Although Haas barely touches on it, the most original Jewish musical responses to Wagner came from those composers outside Germandom. Further east and west in pre–World War I Europe, a cohort of composers attempted to refute Wagner directly. Flipping his theory on its head, they argued that precisely the Ashkenazi musical accents that Wagner had ridiculed as “the sound of Goethe being recited in Yiddish” could be the kernels of a new Jewish national music. Composers such as Ernest Bloch and Darius Milhaud in France and Mikhail Gnesin, Moyshe Milner, and Alexander Krein in Russia danced a complex dance with fictive twin shadows, embracing the clichés of Jewish Orientalism—ornament, melisma, lyricism—but transvaluing them into positive emblems of national identity. Instead of “Judaized music,” they sought their own Jewish variations on tonal modernism. The result was an entire Jewish national school of composers that flourished in the 1920s and 1930s across the Soviet Union and Central Europe. Russian Jewish folklorism also left its lasting musical mark in the mid-century oeuvres of Dmitri Shostakovich and his forgotten Jewish musical partner, Mieczysław Weinberg, the last great composer to emerge from behind the Iron Curtain. The Hebrew and Yiddish operas, symphonies, and chamber music now emerging from the archives promise a reevaluation of Jewish musical history as a whole.

Haas extends his formidable survey through the war, tracing the divergent fates of composers as they sought refuge across the world. After the war, even those who survived would find no triumphant homecoming. Haas concludes by recounting an episode from the life of the composer Erich Wolfgang Korngold. Having spent the war years in exile in Los Angeles, he returned afterward to visit his beloved native Vienna. There, a former neighbor recognized him. She blurted out: “Jesus, Mary and Joseph! Professor Korngold! I don’t believe my eyes! You’re in Vienna!—When are you going back home?” The disowning of Korngold was not just a bitter epitaph to a career interrupted by the Nazis. It was emblematic of the larger underappreciated drama. Haas’s title suggests a specific moment when the Holocaust stripped classical music of its Jewish voices, but his evidence proves that the purge had been happening all along. The Nazis invented a new kind of political terror, but the racial script that the public followed had been written long before.
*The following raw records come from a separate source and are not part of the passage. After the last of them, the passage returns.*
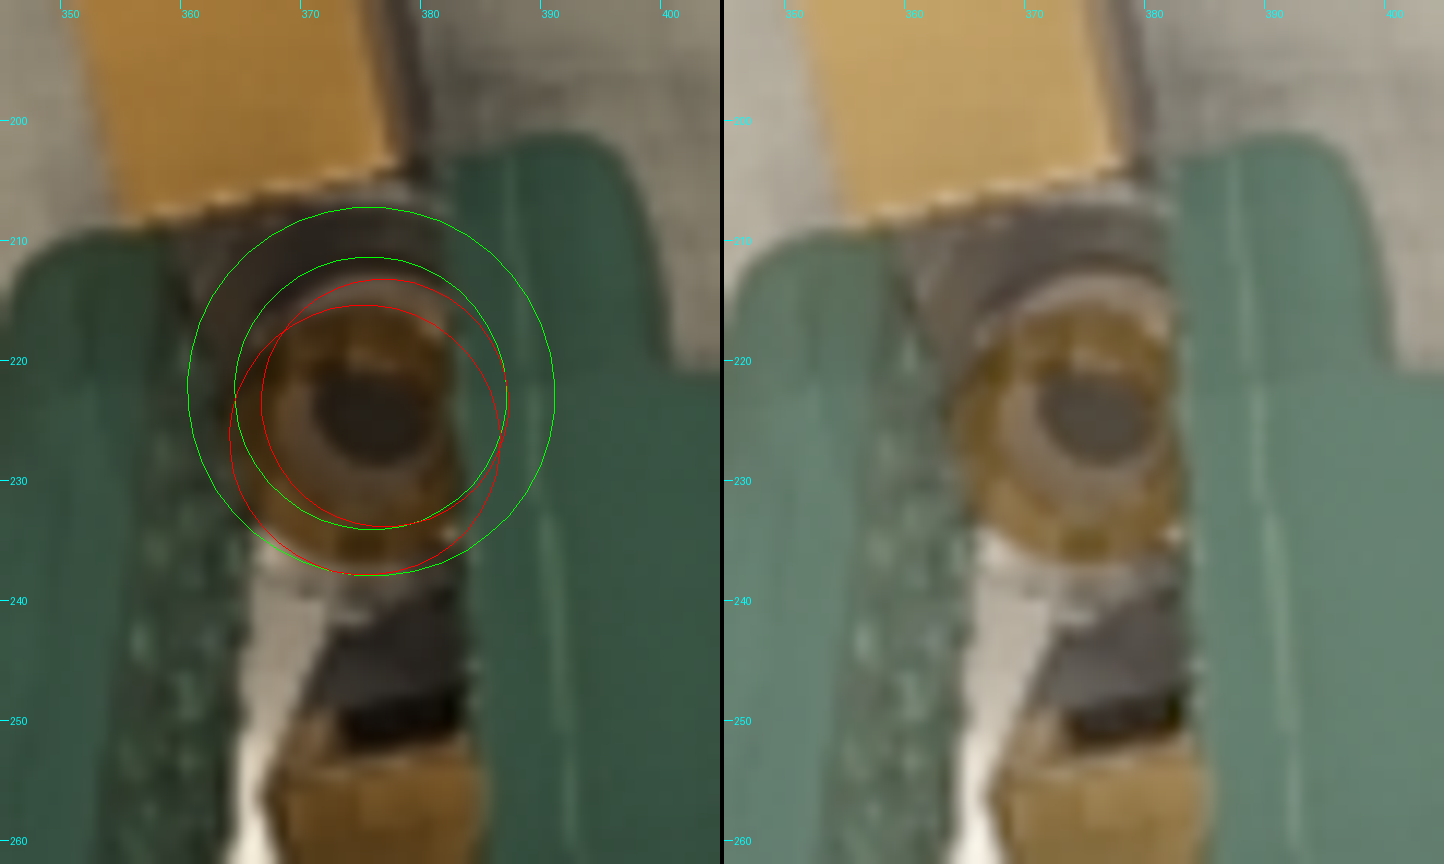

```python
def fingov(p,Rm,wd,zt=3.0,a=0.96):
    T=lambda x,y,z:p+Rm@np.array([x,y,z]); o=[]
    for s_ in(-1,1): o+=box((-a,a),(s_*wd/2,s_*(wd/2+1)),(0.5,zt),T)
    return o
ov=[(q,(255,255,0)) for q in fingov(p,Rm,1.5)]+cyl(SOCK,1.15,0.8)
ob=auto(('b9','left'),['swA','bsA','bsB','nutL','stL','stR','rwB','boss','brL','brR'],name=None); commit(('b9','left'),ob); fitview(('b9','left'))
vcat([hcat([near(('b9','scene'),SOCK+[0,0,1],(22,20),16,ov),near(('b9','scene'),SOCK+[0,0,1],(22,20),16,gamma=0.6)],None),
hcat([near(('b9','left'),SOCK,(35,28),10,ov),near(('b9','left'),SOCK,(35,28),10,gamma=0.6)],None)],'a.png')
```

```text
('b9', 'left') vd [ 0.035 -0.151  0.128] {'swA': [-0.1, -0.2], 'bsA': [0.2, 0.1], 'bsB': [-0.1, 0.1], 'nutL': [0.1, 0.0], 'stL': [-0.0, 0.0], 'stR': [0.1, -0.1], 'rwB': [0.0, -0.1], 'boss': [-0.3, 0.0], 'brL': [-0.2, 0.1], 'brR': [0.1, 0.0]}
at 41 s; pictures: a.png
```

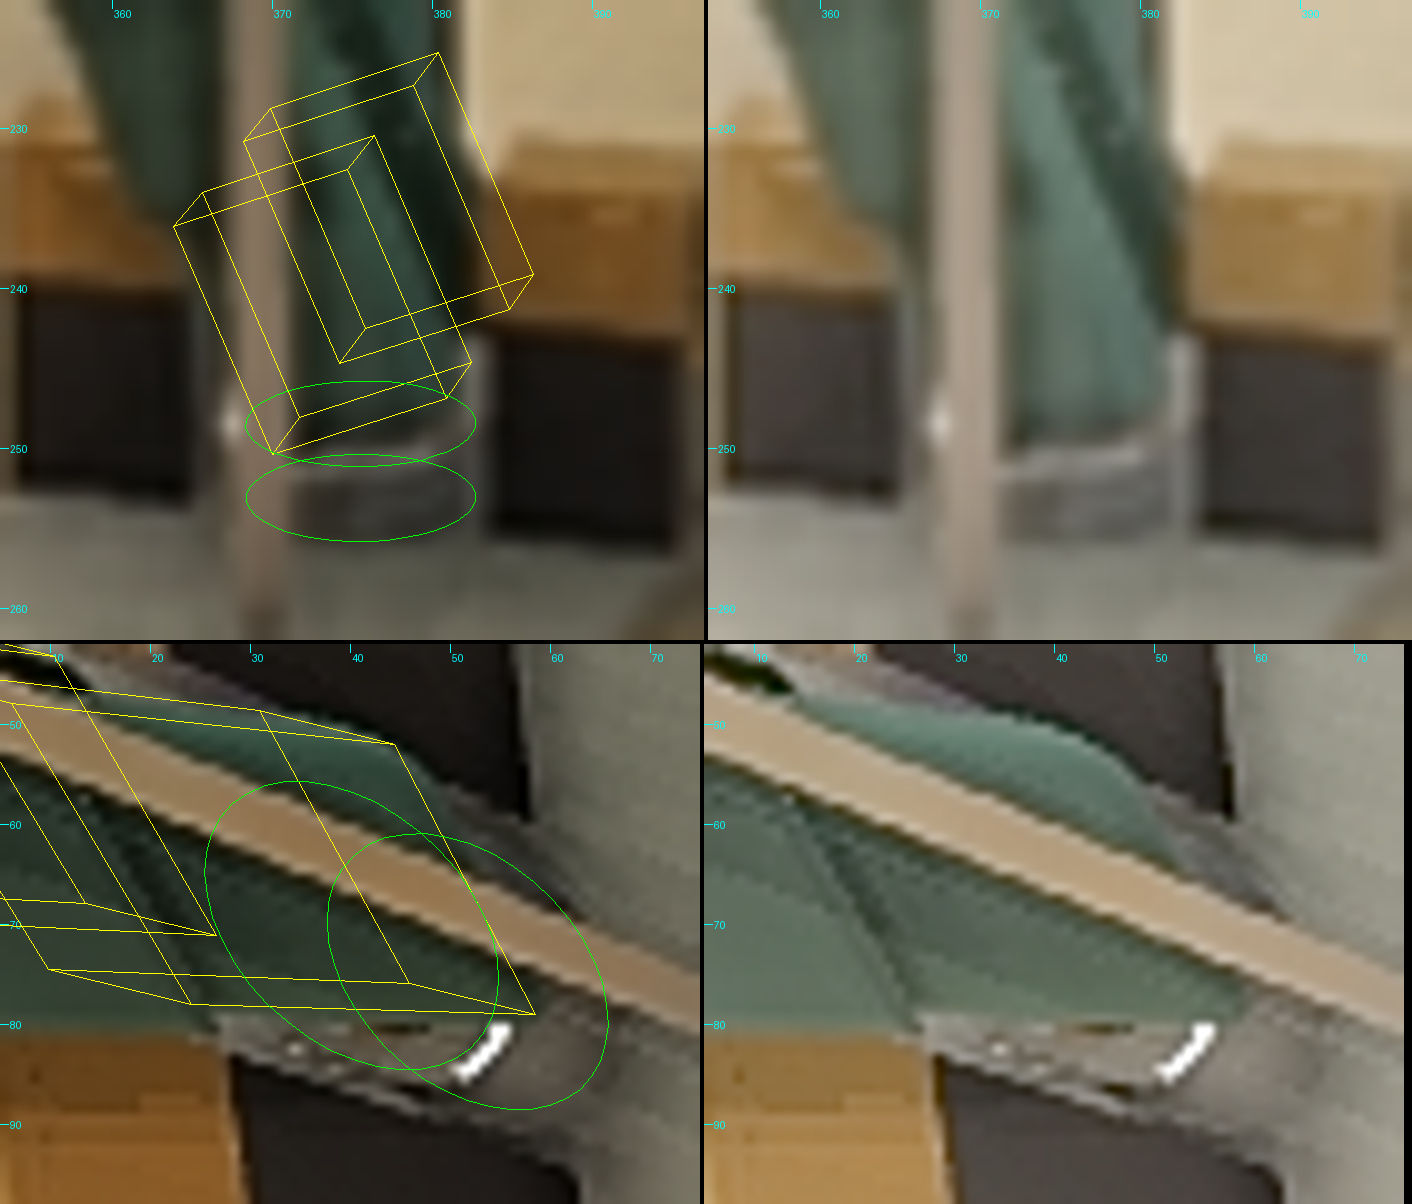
Since the anti-Jewish musical myth well preceded the Holocaust, it easily withstood the destruction of the Nazi Reich. In many ways, it remains with us today. This is not simply a matter of Wagner’s hate literature resurfacing on the streets of Europe. It is also a question of the appalling ignorance of Jewish musical history in European and American conservatories and universities. (The same, unfortunately, might be said for the one place where an acute awareness of Wagner’s legacy lives on: Israel.) More disturbingly, the myth lingers in how we actually listen to our own collective musical past. Thanks to the labors of Haas and others, we know a great deal today about the musical voices that vanished with the Nazi genocide. But, ironically, the more we learn of banned composers, the harder it is to hear their music outside the framework of the Holocaust. The ending we all know and cannot forget reverberates backward. This is regrettable. For when the composer’s music is permanently coupled to his victimhood, Jewishness becomes merely a negative condition. That generation upon generation of Jewish musicians confronted racism at the heart of classical music does not mean that every work they wrote must be heard as a Semitic cry of despair. Not every knock at the door means the secret police. Not every minor-key passage is lachrymose. Still, the sonic shadows prove hard to elude. We may think we inhabit a post-Holocaust soundscape, but we still very much live in Wagner’s world.